Al inicio de la universidad procuré forjar un núcleo seguro donde pudiera expresarme y debatir con libertad. Éramos tres personas totalmente distintas en historia, pensamiento y condición las que lográbamos aquello. Llegó un momento en el que mantenernos apartados de esos ciclos de convivencia no fue posible y había que esquivar más de cerca los comentarios destructivos, clasistas, machistas, etc. El núcleo se disolvió increíblemente rápido.

Por ello, para mí fue impactante enterarme de que dentro de una institución educativa las relaciones entre jóvenes se mueven en una especie de estado de naturaleza en el que no hay posibilidad de confianza ni cooperación. La única forma de sobrevivir es defendiendo la individualidad a como dé lugar.

La vulnerabilidad se acentúa cuando por esa defensa propia, sólo hay como respuesta más violencia. Y entonces, hay que hacerles frente a comentarios como “pinche feminazi, perra, ya bájale con tus derechos humanos”. Recibía ataques también de las personas que estaban en mi estima y que por miedo o flojera prefirieron ceder a la corriente, antes que ser combatientes.

Cabe mencionar que hace poco tomé la decisión de entrevistar a las mujeres y a los hombres de mi familia, para saber cómo y a qué grado la violencia ha estado presente. Aún no sé si evaluarla como una decisión sabia, porque escuché cosas pesadas y desalentadoras por las que llegué a dudar de mi fortaleza para cargar con la realidad. Pero fue de esta forma que pude explorar un poco más sobre lo profundo que ha penetrado el machismo, la indiferencia, la indolencia. La cultura que nos enseña que las personas y la naturaleza (así como los objetos y la basura) también son descartables.

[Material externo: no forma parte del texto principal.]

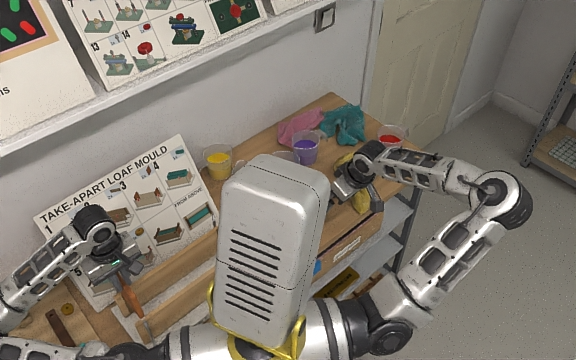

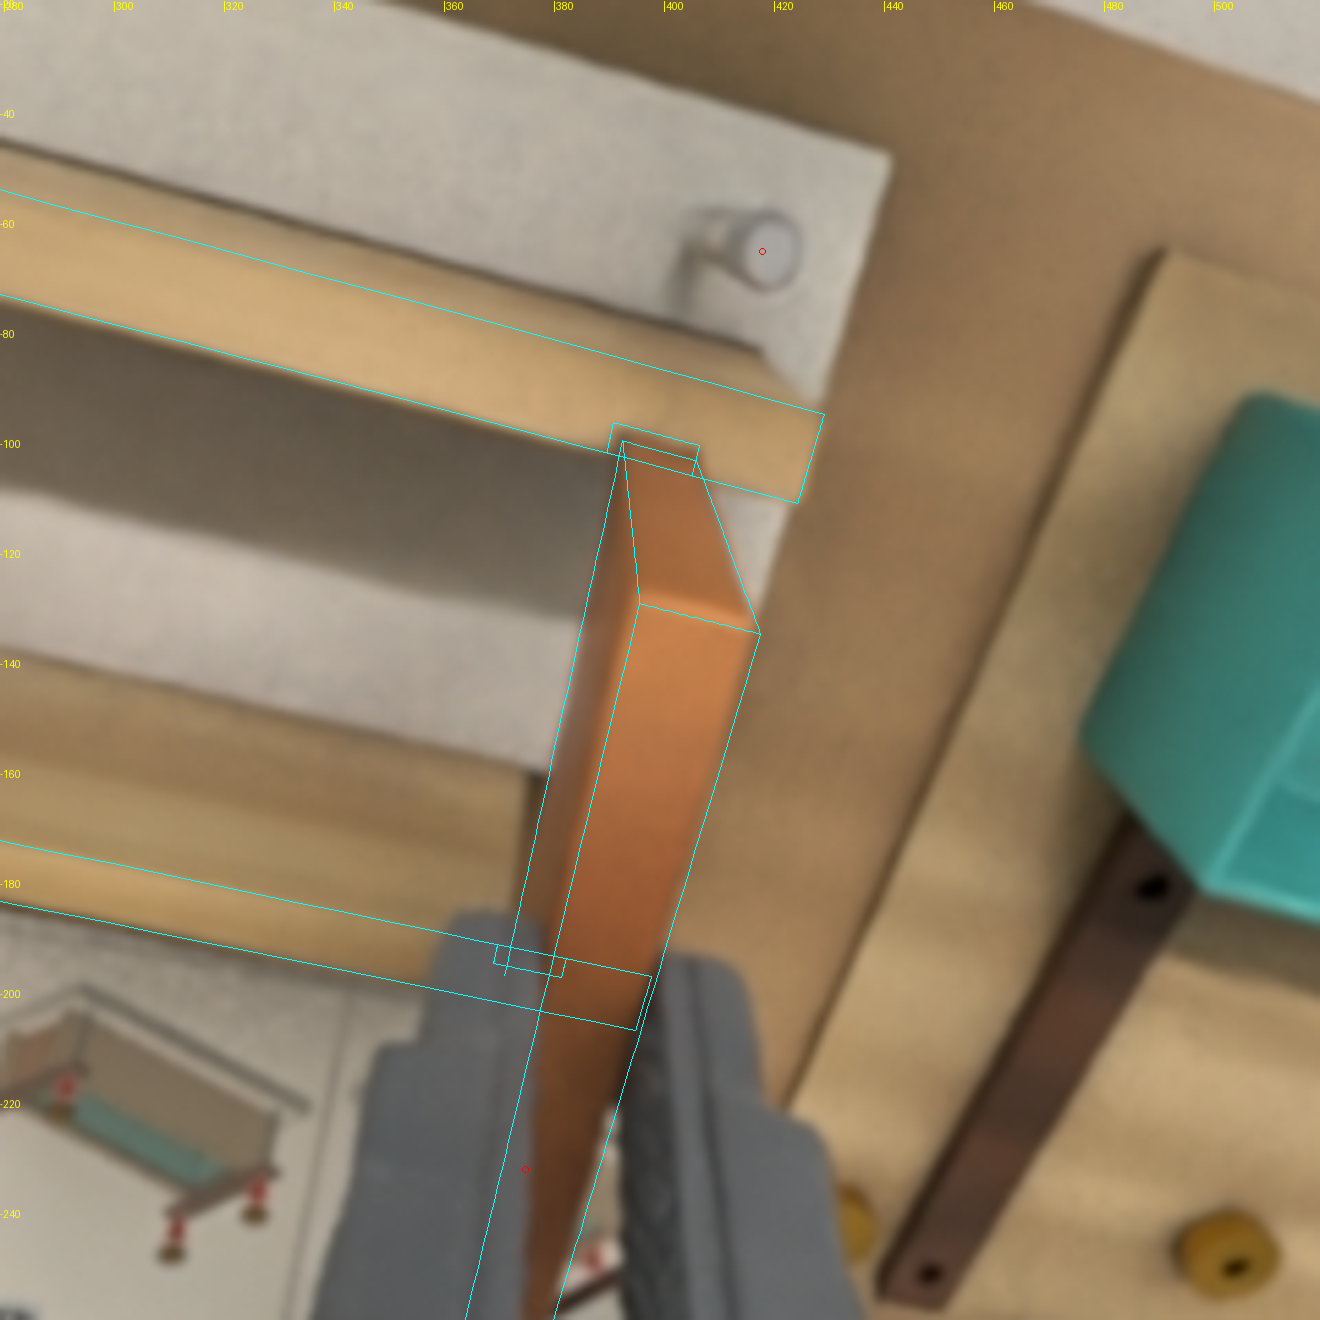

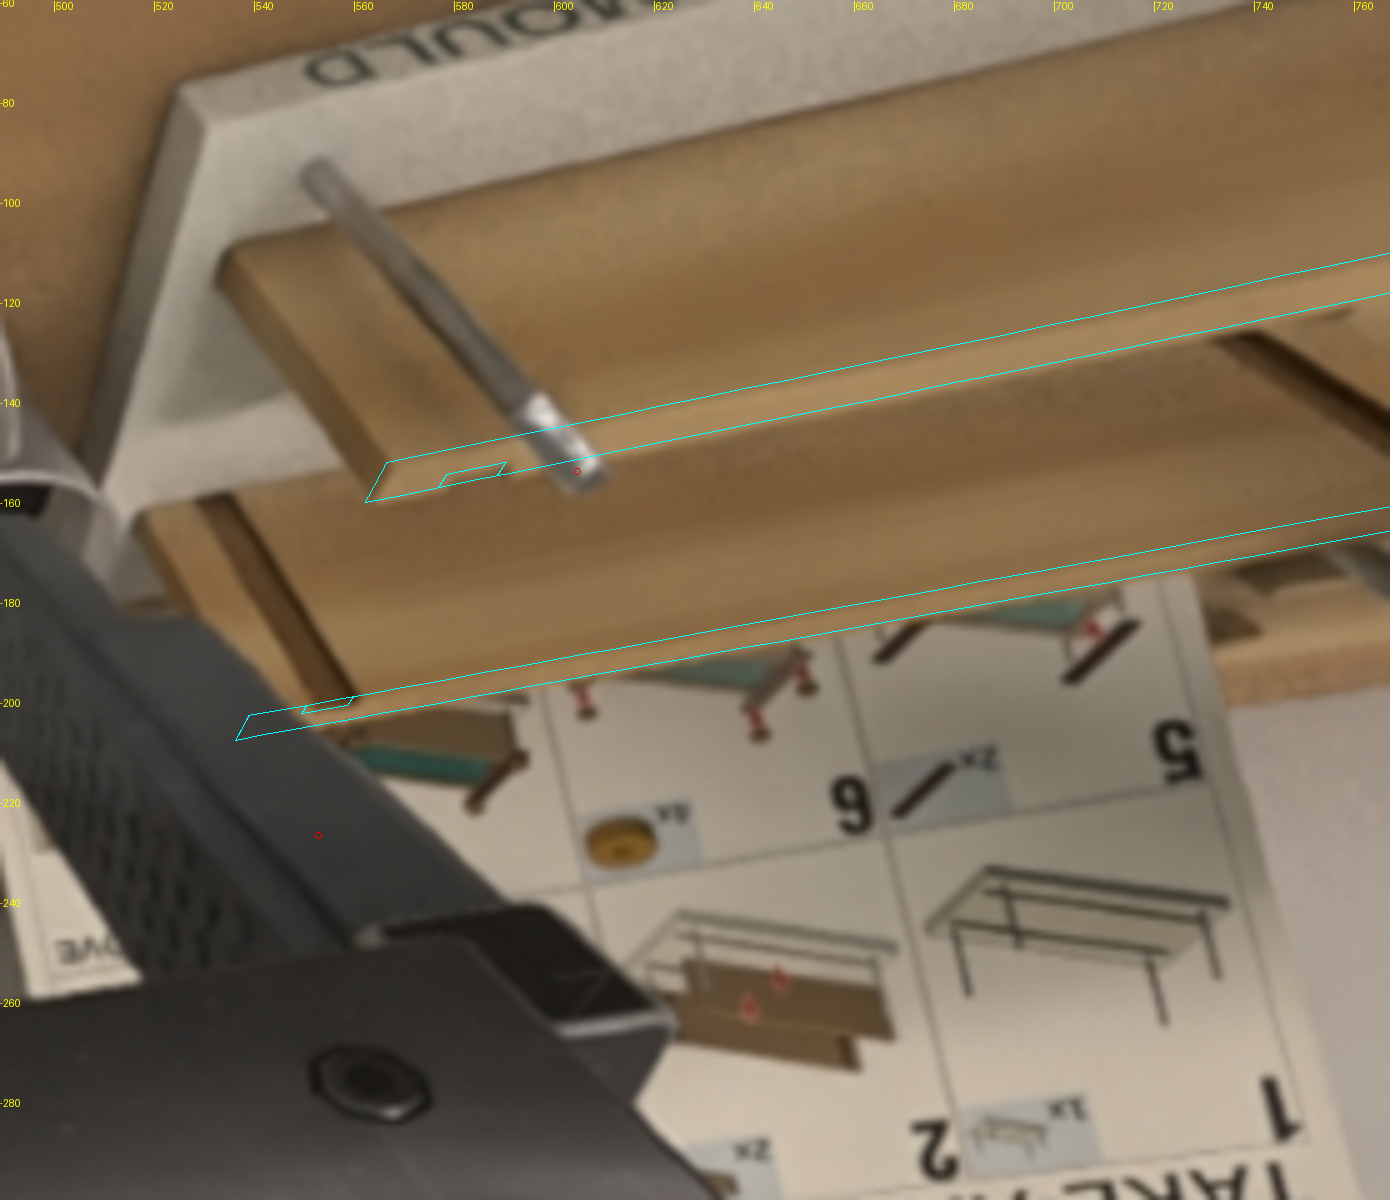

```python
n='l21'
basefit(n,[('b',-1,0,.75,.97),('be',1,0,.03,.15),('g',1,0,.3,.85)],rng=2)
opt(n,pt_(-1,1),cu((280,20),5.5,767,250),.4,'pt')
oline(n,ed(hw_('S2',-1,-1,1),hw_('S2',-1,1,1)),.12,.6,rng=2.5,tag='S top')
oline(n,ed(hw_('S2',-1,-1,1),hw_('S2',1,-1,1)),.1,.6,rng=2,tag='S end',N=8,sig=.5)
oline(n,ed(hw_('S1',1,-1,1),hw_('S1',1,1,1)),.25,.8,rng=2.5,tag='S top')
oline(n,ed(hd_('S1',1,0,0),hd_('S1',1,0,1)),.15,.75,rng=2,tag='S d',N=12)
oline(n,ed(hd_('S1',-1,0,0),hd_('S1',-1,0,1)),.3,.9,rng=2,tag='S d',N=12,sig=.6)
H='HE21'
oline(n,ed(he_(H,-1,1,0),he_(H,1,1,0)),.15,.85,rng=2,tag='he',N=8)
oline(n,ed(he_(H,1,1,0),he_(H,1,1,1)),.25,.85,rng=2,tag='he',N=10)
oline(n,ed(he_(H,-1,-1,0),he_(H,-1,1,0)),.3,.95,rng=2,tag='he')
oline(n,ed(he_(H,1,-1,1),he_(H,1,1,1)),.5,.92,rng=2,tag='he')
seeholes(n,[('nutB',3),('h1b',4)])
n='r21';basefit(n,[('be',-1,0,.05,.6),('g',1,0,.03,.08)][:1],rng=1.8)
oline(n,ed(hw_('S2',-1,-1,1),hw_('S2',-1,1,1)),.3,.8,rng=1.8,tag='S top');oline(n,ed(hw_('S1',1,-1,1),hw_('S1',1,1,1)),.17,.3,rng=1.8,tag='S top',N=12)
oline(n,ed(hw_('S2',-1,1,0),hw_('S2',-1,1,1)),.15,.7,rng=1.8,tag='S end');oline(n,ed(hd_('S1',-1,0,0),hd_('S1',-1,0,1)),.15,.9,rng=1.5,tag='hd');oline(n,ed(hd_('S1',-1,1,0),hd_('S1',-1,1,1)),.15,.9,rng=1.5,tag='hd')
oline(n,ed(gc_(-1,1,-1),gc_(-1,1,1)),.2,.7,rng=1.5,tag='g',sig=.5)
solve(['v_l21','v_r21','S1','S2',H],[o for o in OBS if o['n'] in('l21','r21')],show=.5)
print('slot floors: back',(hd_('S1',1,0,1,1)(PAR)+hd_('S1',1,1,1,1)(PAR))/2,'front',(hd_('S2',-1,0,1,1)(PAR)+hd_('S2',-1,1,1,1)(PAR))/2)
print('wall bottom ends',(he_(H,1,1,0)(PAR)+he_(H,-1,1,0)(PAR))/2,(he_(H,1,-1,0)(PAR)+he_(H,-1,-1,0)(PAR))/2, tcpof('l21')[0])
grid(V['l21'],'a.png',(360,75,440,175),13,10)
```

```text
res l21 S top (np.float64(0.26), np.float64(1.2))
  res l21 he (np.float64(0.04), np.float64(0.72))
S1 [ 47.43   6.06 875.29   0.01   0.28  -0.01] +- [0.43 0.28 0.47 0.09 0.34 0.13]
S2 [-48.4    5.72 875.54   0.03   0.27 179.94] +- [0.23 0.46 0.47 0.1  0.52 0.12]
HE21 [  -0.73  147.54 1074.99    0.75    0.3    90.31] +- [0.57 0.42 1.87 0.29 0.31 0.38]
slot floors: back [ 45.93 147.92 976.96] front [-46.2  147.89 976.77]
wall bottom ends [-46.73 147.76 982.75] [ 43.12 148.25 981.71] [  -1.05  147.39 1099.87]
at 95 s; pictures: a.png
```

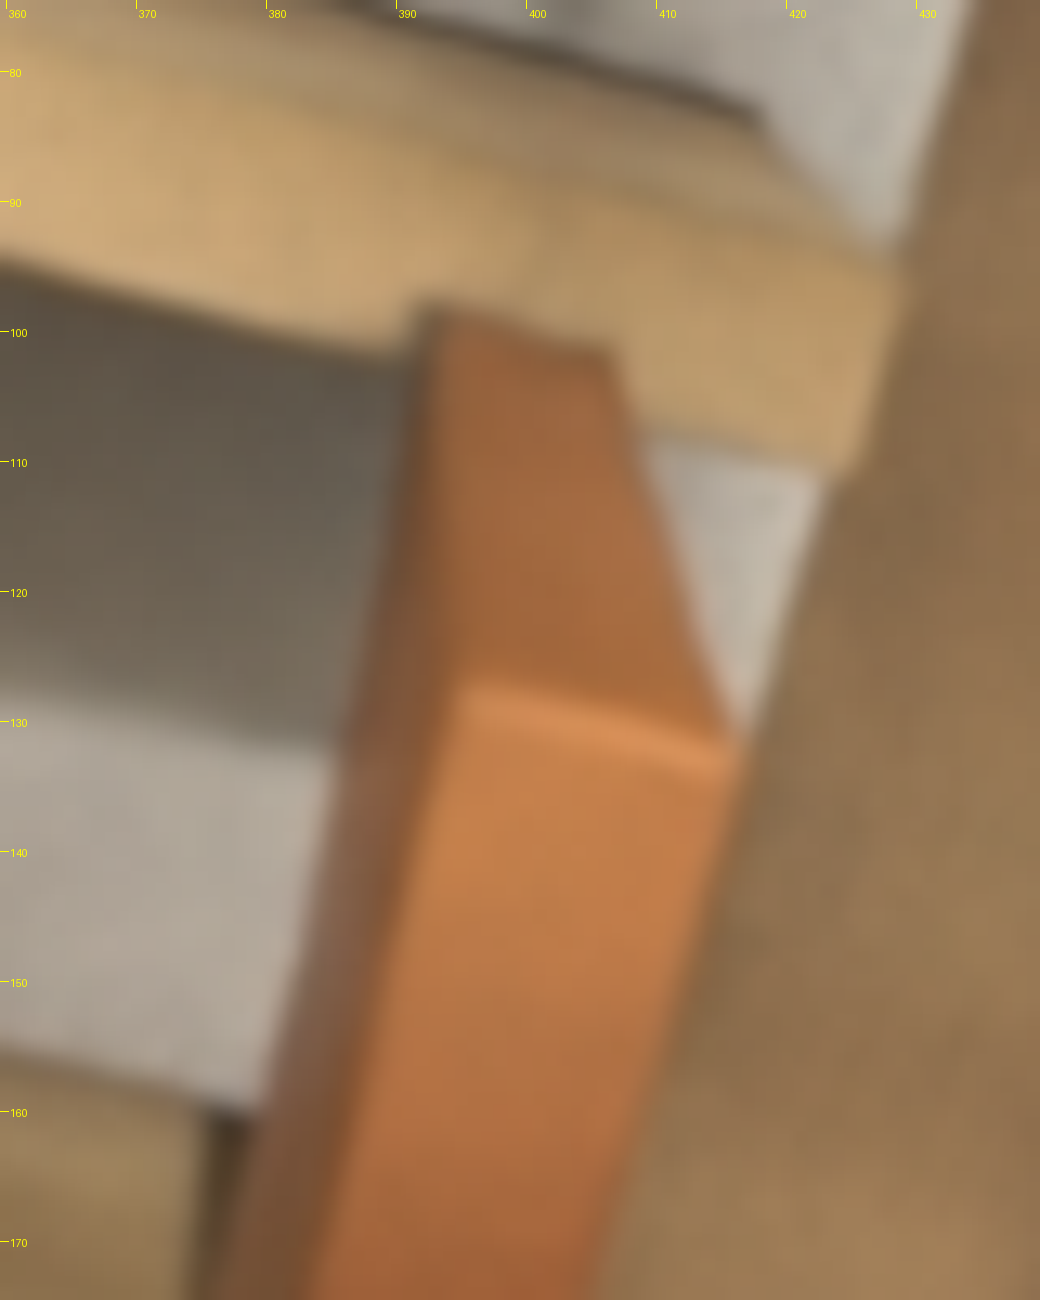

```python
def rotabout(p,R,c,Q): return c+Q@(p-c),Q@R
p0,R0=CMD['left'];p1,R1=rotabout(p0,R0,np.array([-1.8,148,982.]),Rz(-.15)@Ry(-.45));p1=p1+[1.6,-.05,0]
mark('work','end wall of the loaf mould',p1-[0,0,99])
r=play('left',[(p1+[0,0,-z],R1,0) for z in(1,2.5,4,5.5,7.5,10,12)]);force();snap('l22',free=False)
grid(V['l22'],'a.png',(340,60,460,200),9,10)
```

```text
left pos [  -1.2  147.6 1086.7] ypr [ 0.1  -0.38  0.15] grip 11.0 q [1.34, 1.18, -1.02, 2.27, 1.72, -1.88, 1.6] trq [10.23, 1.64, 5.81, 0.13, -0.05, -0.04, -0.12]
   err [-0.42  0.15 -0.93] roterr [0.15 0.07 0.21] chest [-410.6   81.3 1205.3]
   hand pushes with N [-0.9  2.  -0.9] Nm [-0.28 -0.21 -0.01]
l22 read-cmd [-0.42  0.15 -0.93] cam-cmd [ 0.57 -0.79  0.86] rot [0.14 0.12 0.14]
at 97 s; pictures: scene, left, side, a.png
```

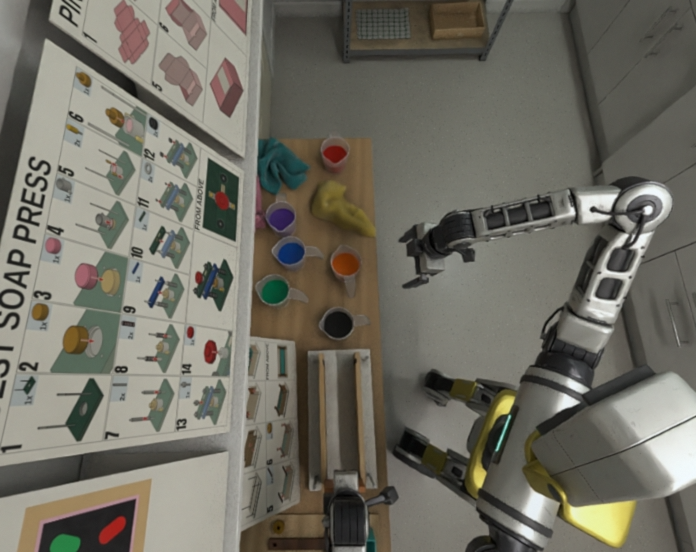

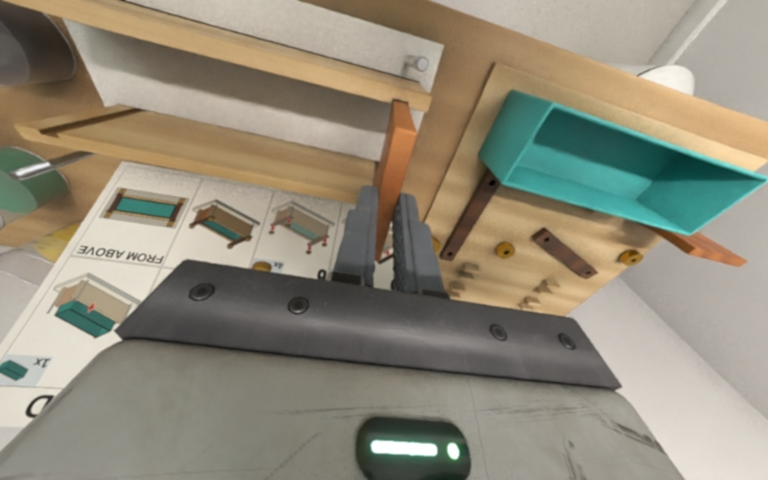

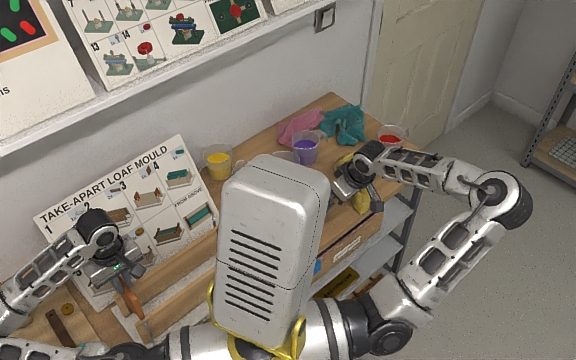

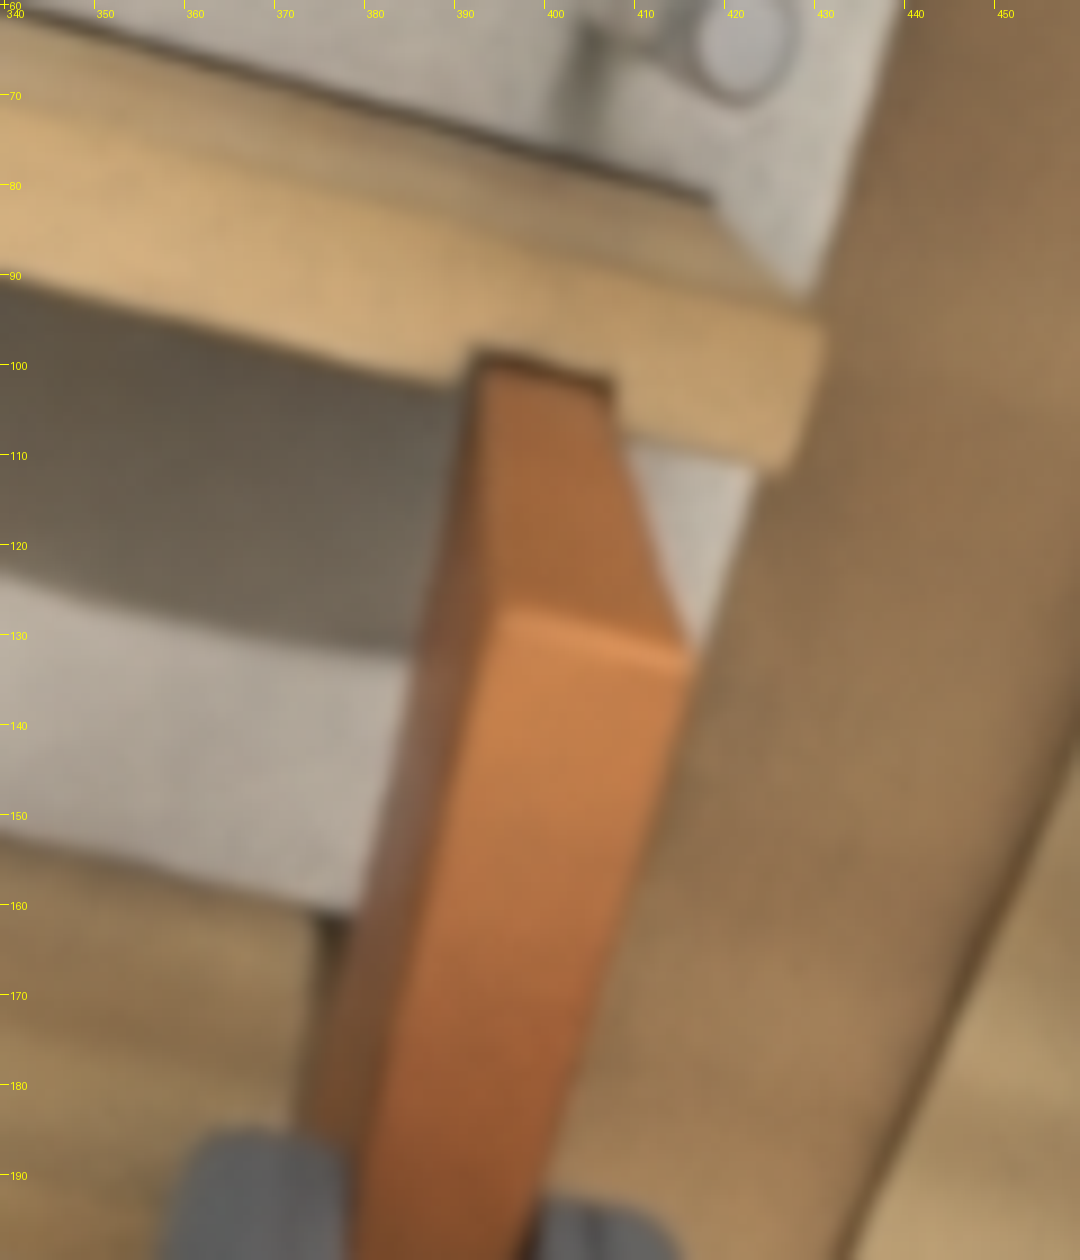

Otros cercanos, me han aconsejado no ser femenina, no llamarme feminista (mucho menos feminista de izquierda) y ser sutil en mis comentarios para no limitar mi campo de oportunidades. Prácticamente debo ser un hombre con ideas sugerentes de derecha. Me piden negar mi persona, nada mal. Lo cierto es que no he necesitado ser feminista, tampoco de izquierda, para ser excluida, ignorada y denigrada. Hasta ahora, bastó con nacer mujer para ello, así como para otras ha bastado nacer mujeres para ser asesinadas, violadas, golpeadas, desolladas, desaparecidas…

Esto es vulnerabilidad. Las mujeres padecemos la condición una vez inventada por hombres y ahora fomentada también por mujeres. No tiene caso vivir sin plenitud de ser. Dignificar a los vulnerados es el sentido primigenio de la defensa de los derechos humanos. Por esta razón tiene que ser grande la resistencia a no nombrar y grande la esperanza de lucha. Debe ser una reacción ante la exigencia de negación a nosotros mismos.